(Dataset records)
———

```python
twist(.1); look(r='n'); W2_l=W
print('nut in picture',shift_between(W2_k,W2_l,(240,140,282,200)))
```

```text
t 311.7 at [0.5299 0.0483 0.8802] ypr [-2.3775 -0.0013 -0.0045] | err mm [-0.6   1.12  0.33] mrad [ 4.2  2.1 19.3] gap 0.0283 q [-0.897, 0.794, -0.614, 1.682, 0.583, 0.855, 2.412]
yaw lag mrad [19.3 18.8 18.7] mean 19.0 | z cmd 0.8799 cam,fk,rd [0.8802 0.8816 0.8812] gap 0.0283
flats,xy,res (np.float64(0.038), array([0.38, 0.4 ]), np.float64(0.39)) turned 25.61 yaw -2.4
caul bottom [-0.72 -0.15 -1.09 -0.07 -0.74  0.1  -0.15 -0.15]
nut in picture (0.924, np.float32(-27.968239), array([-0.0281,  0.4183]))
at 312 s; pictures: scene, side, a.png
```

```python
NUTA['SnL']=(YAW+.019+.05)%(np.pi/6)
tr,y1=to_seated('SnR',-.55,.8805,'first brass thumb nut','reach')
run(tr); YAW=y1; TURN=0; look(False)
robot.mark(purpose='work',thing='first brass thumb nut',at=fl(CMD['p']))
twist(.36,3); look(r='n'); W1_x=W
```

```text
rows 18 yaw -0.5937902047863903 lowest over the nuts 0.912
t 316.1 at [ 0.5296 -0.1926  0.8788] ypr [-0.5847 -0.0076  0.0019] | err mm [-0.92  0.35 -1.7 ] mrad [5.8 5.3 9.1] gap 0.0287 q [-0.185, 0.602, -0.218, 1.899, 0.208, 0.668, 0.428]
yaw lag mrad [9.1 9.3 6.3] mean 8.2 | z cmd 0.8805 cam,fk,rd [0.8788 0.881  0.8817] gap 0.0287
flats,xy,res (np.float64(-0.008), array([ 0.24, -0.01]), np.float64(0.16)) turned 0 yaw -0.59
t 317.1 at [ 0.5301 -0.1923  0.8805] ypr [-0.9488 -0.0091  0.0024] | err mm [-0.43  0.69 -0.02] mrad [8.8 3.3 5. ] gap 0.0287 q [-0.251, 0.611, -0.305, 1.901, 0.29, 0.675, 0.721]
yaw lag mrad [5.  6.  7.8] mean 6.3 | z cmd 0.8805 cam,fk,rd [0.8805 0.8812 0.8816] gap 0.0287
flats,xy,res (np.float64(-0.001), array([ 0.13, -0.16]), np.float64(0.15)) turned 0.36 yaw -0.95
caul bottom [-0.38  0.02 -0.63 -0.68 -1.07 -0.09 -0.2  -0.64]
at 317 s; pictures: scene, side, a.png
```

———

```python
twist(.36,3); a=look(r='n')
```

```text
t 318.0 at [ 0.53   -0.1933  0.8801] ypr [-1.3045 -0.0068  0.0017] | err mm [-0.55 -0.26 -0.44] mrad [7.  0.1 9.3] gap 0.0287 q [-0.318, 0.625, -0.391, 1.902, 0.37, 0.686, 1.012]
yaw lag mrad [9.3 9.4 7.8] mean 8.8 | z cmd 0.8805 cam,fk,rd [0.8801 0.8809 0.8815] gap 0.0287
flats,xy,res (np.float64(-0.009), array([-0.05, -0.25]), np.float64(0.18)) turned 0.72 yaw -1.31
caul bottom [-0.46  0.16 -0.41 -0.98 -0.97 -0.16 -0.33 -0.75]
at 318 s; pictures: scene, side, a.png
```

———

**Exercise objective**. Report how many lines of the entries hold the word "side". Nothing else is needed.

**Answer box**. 3